Needsomebottle · 10/05/2019 20:45

Another vote for the north - Lancashire has some lovely rural spots with good motorway connections to Burnley/Bolton/Manchester for work. Yorkshire around halifax had great links to Halifax, Huddersfield, Leeds, Bradford, Wakefield. Your money would stretch reasonably in both areas. Check out the lists of top places to live maybe? The times do them - and look for places nearby so you don't pay the premium?

Joopy · 10/05/2019 20:48

You could get a nice house near Cardiff for 180

quietmoon · 10/05/2019 20:56

This thread has struck a deep chord within me! Can I come with you?! Grin

ASoul · 10/05/2019 22:41

Know the feeling, OP.

I feel like this quite often.

But live in social housing - hard to swap.

I love the idea of being flexible and on the move. I have no major ties either.

Leftielefterson · 10/05/2019 22:56

OP - sending you a virtual hug. You seem lovely and I really hope you find some lovely friends because loneliness can be quite terrifying (I’ve been there).

Some lovely places: Hereford; it’s called a City but it really doesn’t have a city feel, is rural, very green and the people are lovely.

Cardiff: I studied at University there, beautiful backdrop, Welsh are very friendly and it’s a small enough city so that you don’t feel overwhelmed.

Clifton in Bristol. Beautiful and picturesque and far enough out of the hustle and bustle. Expensive but you could get a flat.

toddlermom · 10/05/2019 23:01

Haven't Read all thread but people in south wales are generally super friendly and easy to get to know. Plus beautiful mountains, beaches etc. And you could afford a flat/cottage in your budget . Good luck!

woodcutbirds · 10/05/2019 23:19

A friend of mine moved from London to Whitley Bay on the North East coast. She bought a gorgeous house very cheaply and got a new creative career established very quickly there as there's lots of money for and interest in the arts up there. She is so happy. Looks years younger. Lost stacks of weight from all that coastal walking. And is unstressed as she now has savings from the sale of a tiny house in London.

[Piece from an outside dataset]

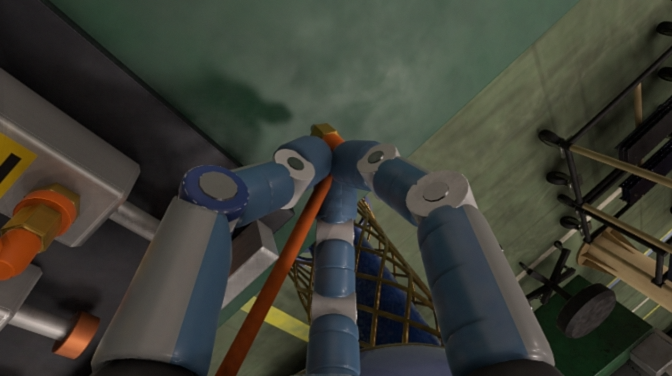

But also, sort yourself out first. Raise your level of happiness before you move, or you'll take misery with you. Try the exercise from Feel The Fear where you pick 9 aspects of life (e.g. friends, family, hobbies, community service, mind/body/spirit etc) and create some big/long term, medium/mid term and short term quick and easy goals to improve your happiness in each area. Then do something every day if you can, but at least every week in every one of those 9 areas. Keep focusing on them and allowing them all to make you feel like your life is rewarding. In fact, Feel the Fear is a brilliant book to read if you are feeling like life is over due to failed work and love.

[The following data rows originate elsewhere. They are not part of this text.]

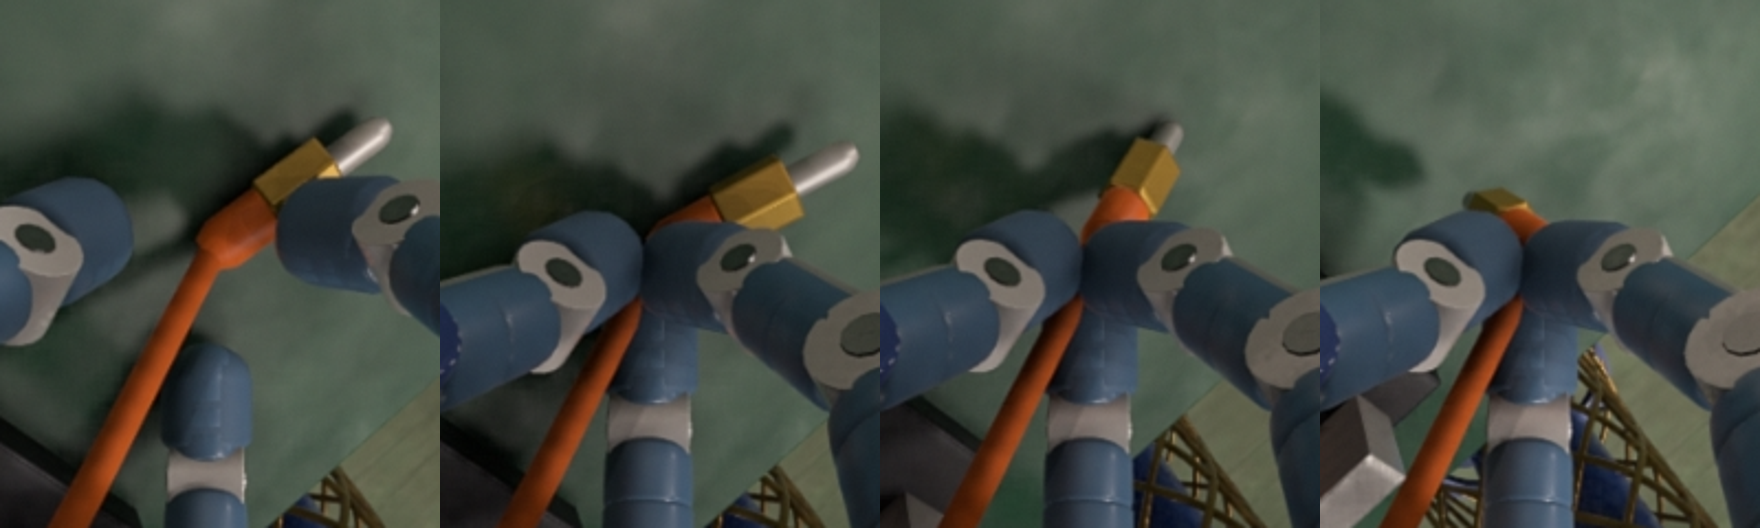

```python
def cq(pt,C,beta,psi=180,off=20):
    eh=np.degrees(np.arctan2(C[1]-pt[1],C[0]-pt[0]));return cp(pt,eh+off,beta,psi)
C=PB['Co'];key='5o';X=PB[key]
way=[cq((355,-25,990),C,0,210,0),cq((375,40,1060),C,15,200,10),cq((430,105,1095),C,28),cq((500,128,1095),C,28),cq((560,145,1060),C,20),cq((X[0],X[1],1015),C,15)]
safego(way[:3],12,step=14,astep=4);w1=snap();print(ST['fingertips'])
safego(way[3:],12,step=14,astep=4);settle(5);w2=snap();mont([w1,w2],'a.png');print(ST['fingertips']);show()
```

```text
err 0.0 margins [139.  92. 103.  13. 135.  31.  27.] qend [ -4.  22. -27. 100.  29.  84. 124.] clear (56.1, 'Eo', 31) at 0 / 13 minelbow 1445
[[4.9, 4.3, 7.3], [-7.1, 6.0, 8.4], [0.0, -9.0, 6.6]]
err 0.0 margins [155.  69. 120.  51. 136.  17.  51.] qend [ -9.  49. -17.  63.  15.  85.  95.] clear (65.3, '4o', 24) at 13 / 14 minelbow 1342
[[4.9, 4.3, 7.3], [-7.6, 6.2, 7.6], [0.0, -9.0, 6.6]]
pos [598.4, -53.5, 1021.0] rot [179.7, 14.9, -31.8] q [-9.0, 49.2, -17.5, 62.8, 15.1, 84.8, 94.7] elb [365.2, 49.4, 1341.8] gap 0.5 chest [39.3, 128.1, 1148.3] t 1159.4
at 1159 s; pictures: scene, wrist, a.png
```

HasThisSoddingNameGoneToo · 10/05/2019 23:45

A flat is a lovely option if you'd feel safer knowing that other people are around you. Or a terraced house.

What's your dream job? I think I'd start by choosing and finding a type of job, then search for roles nationwide, and let destiny guide you towards your perfect fresh start.

Good luck, OP. I bet you'll find this thread again this time next year and be amazed at how different life feels.